I sat up in the bed, extra pillows behind me. The sun streamed in the window, and the ocean breeze rolled through the room. I sipped at a cup of herbal tea. Silencio had applied his leaves to me through the night and saved my skin from anything worse than blistering. The most dangerous of my afflictions was dehydration, which the monkey had also cured over a period of hours by administering water, cabbage juice, and Rose Ear Sweet.

Corporal Matters of the night watch, with his winning personality and long white hair, stood before me with a nervous look.

"You say your brother has run off?" I asked him.

"Yes, he came by my place yesterday afternoon. I was working in my garden on the veranda overlooking the sea, when he suddenly appeared from behind a potted shrub," said the corporal.

"Was there violence?" I asked.

"None at all. He implored me to go to the mine to release you. He said his mind was full of paradise and that he must journey out into the wilderness. I think he has finally gone mad," said Matters.

"He said he'd been tampered with by the Master," I said.

"That's what they all say," said the corporal, sitting on the end of my bed.

"He told me that you too had been subject to some invention on Below's part," I said.

"Nonsense, Cley. It's all lies. Why are you willing to believe a lunatic who tried to kill you?" he asked.

"I saw a scar," I said.

"That scar," he said, "was made by a saber blade on the fields of Harakun."

"I had a suspicion that you and your brother were one and the same Corporal Matters," I told him.

He laughed. "Forget about that oaf. He's gone down the island. I doubt he will ever return. I'm in charge now, always. My first edict is no more mine. My second is, Silencio, go get us a bottle of Sweet and three glasses."

We drank, but I did not drink a lot. How could I not be leery of the corporal? He seemed to be truly the affable fellow of the night in broad daylight, but I knew I would have to watch him closely. Where Silencio stood, as an enemy or friend or maybe even the instigator of my salvation, was hard to tell. He seemed to have some personal agenda I couldn't yet figure out. Still, I was alive, and these two were the ones who had cut the ropes and dragged me from the mine. I gave myself up to the moment and conversed with the corporal about the fine weather.

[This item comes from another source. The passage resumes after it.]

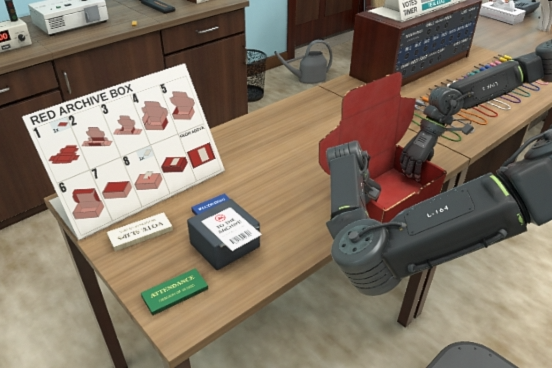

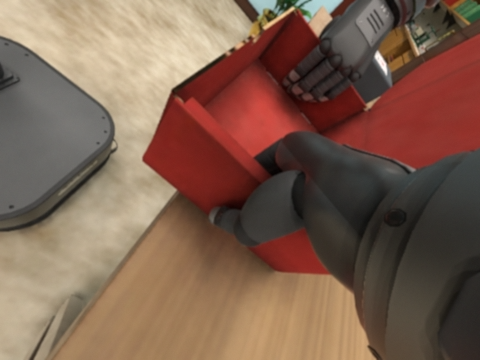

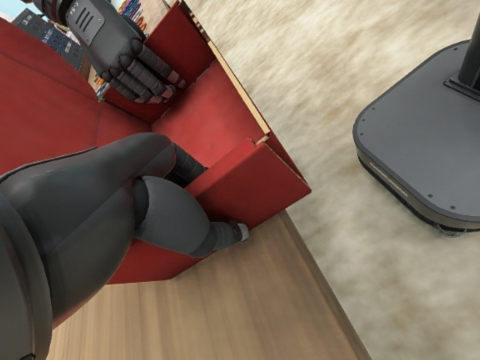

It took a few days before I could get on my feet. With the constant attention of Matters and Silencio, I made a full recovery. As soon as I was up and about, I began spending my mornings down along the shore and my afternoons going to see certain sights suggested by the corporal. One day he and Silencio accompanied me to a lagoon that cut into the south shore of the island. It was surrounded by palm trees and flowering oleander. The monkey walked down to the water's edge and began doing a dance, flapping his arms over his head and screeching.

"Watch closely," said the corporal, who sat next to me on a blanket up the beach a way. As he spoke, I noticed that the birds, who had been squawking and chirping, suddenly fell silent. Now Silencio stopped moving and also quieted down. Although he had his back to us, I could tell he was staring intently into the clear waters. Off to his right, what I had thought to be an eel slithered up onto the shore, but when it kept coming, growing out of the water, and I could see the circular cups that lined it, I realized this was the kraken.

'Watch out, Silencio," I yelled and got to my feet, but the monkey had already begun to move as the huge, slippery arm swept the beach for him. A series of back flips brought him clear of the danger. Later that day, as we sat eating radish sandwiches and swilling Three Fingers, we saw the kraken surface. Its bulbous head, three barrels wide, had a single eye that watched us as its numerous tentacles undulated through the water.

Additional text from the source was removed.